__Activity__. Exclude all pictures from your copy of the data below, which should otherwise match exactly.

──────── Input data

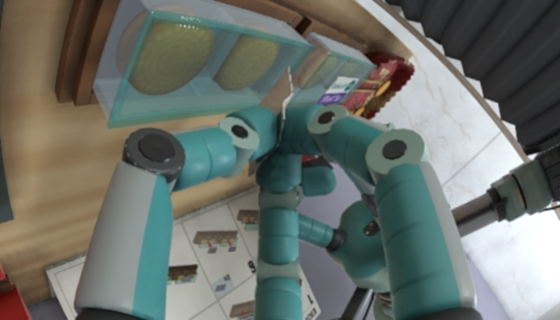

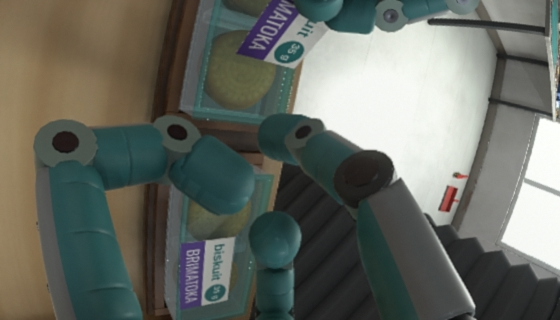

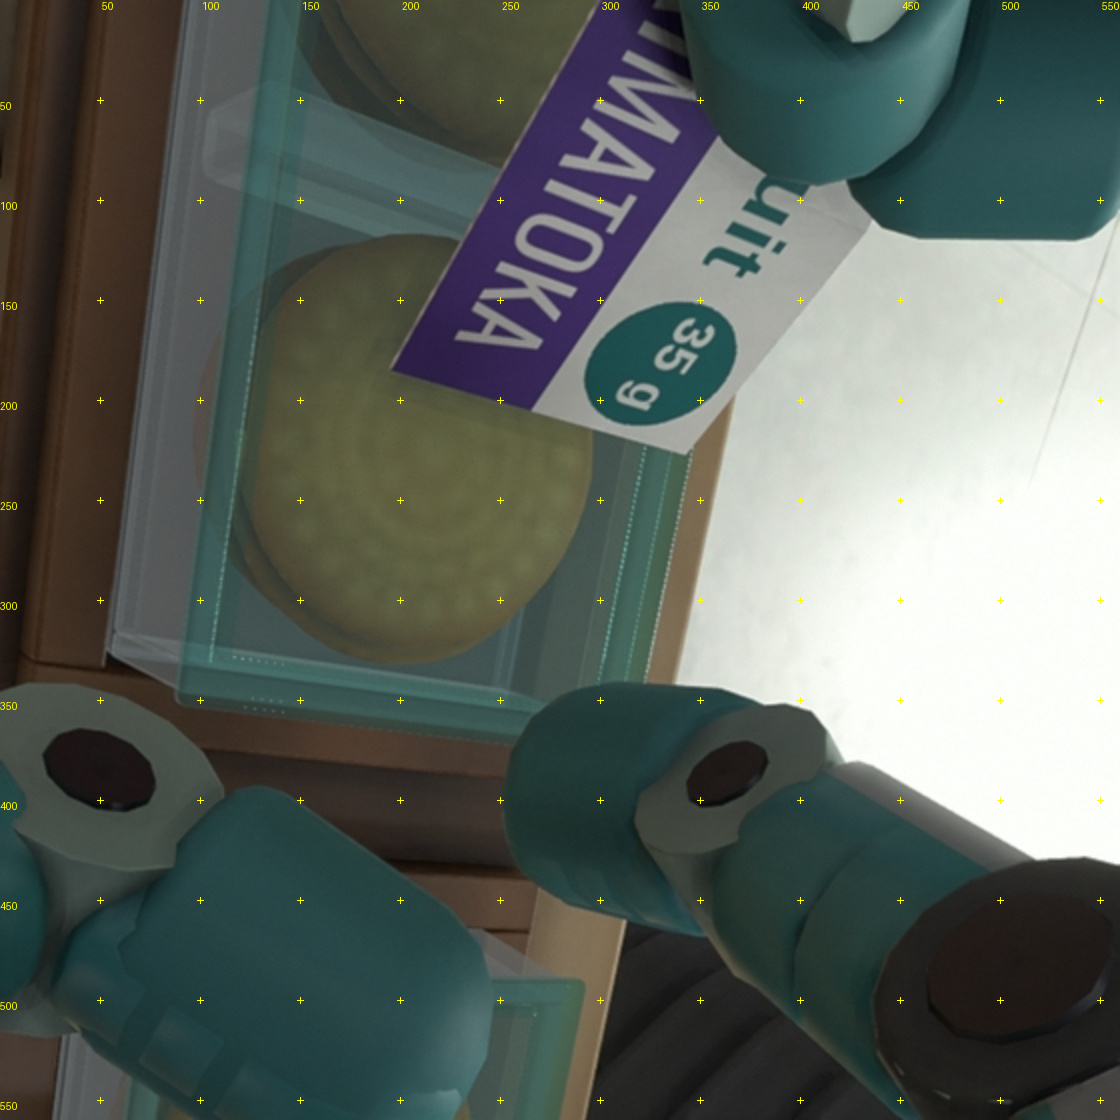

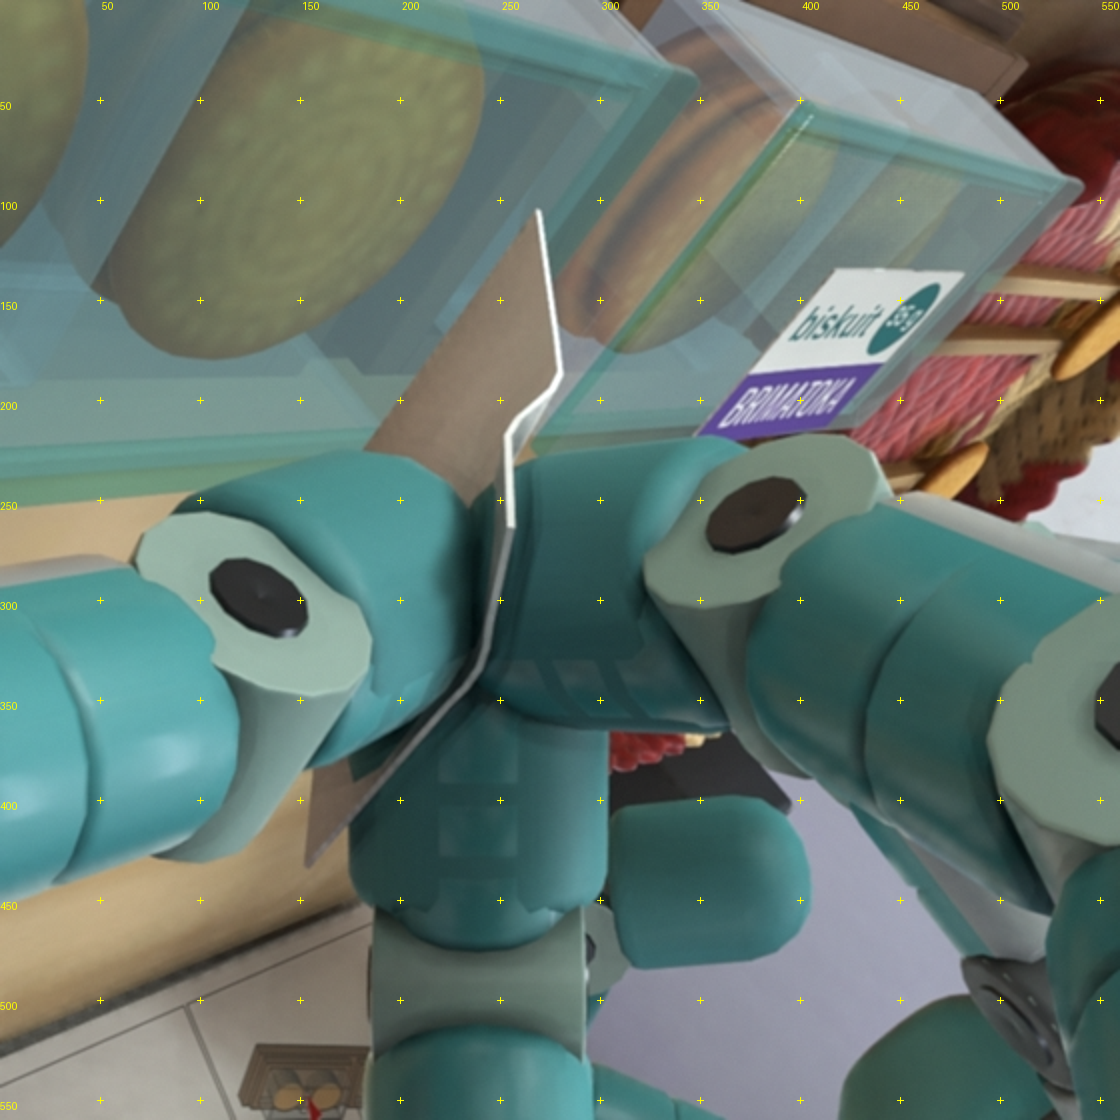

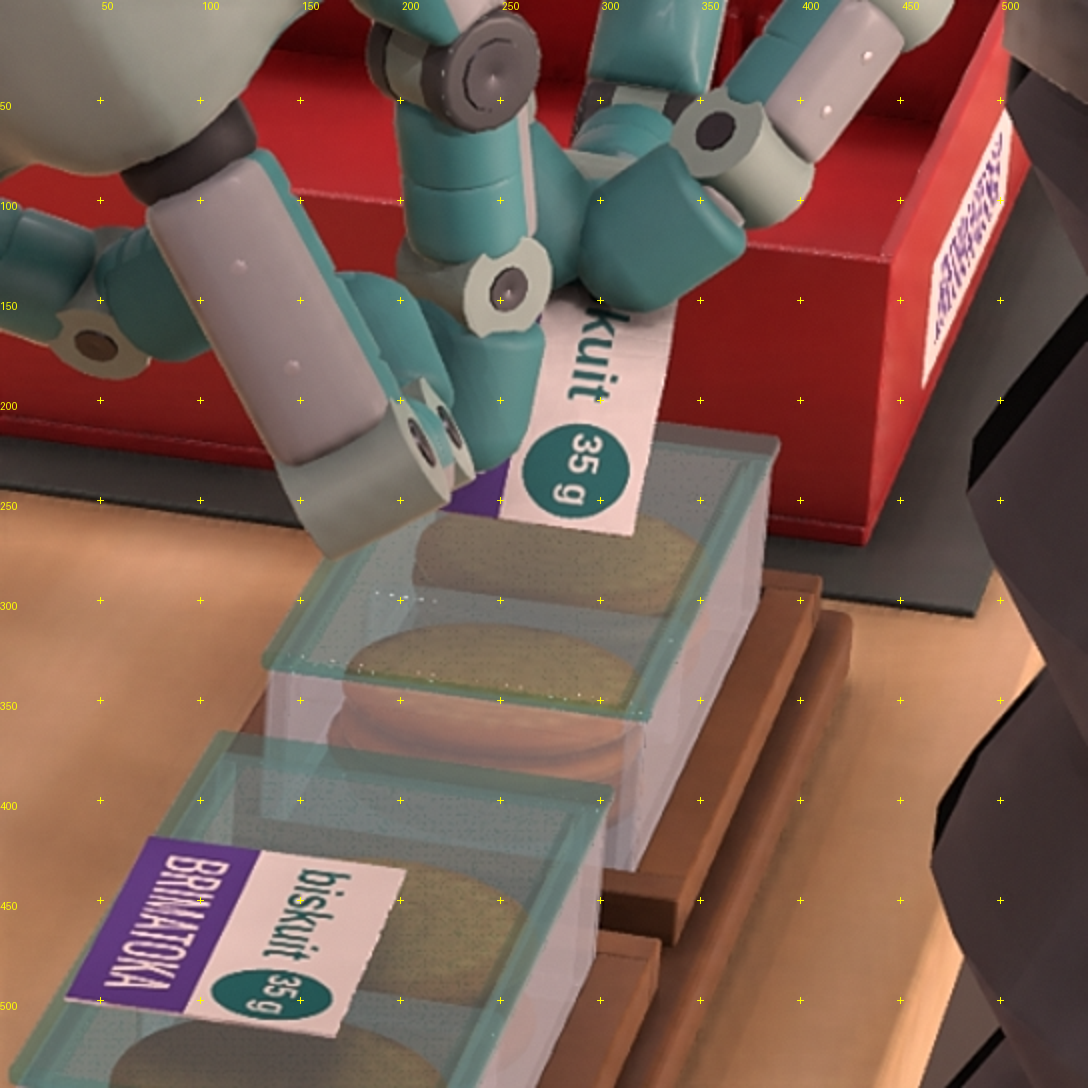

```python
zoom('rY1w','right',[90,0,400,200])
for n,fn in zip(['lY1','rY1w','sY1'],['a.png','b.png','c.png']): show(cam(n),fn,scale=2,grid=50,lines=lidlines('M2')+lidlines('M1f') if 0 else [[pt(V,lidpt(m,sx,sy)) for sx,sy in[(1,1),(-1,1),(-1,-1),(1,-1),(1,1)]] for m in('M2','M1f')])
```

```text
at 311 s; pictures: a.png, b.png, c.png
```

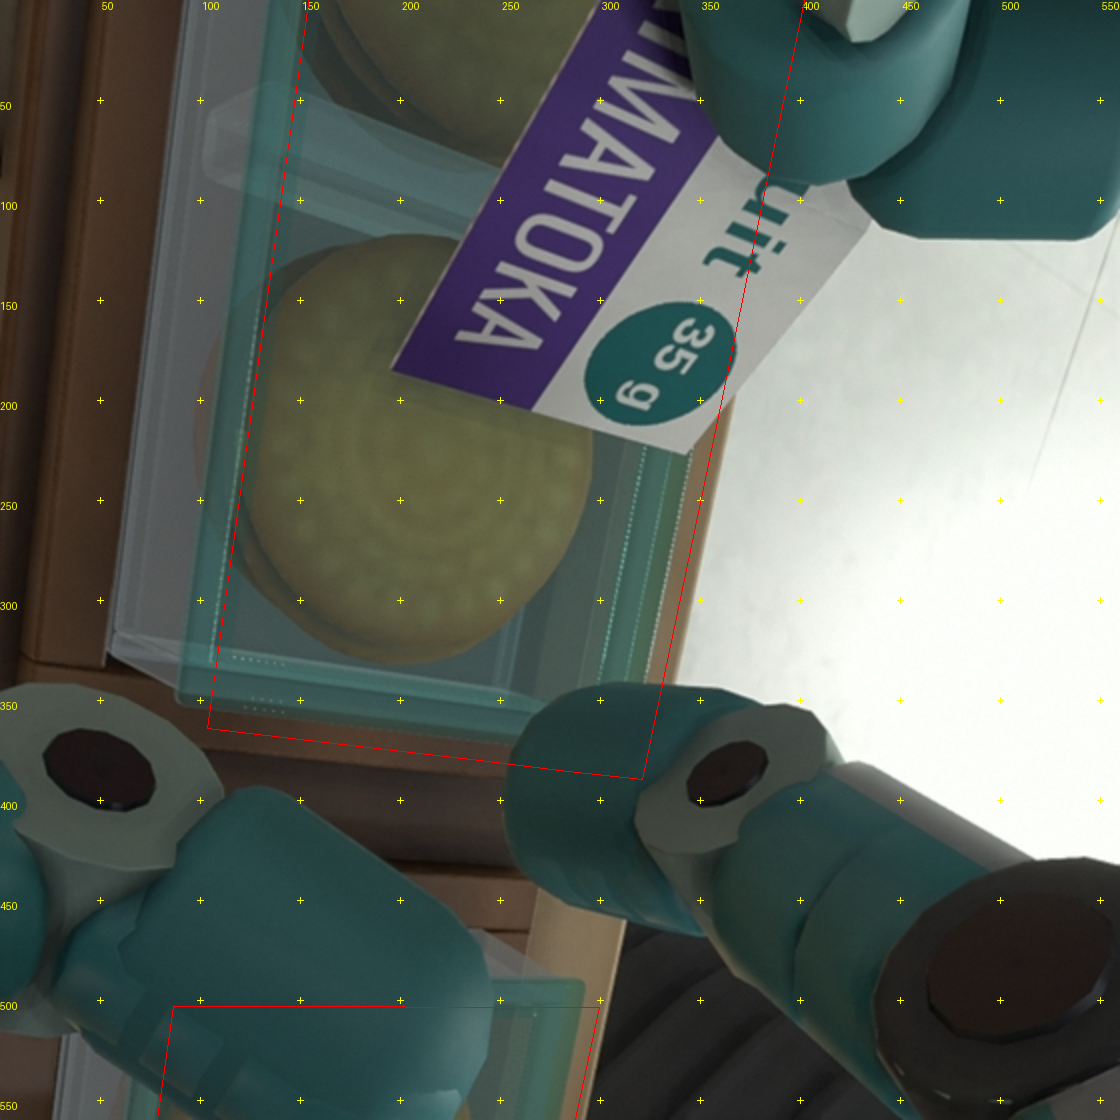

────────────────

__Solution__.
```python
zoom('rY1w','right',[90,0,400,200])
for n,fn in zip(['lY1','rY1w','sY1'],['a.png','b.png','c.png']): show(cam(n),fn,scale=2,grid=50,lines=lidlines('M2')+lidlines('M1f') if 0 else [[pt(V,lidpt(m,sx,sy)) for sx,sy in[(1,1),(-1,1),(-1,-1),(1,-1),(1,1)]] for m in('M2','M1f')])
```

```text
at 311 s; pictures: a.png, b.png, c.png
```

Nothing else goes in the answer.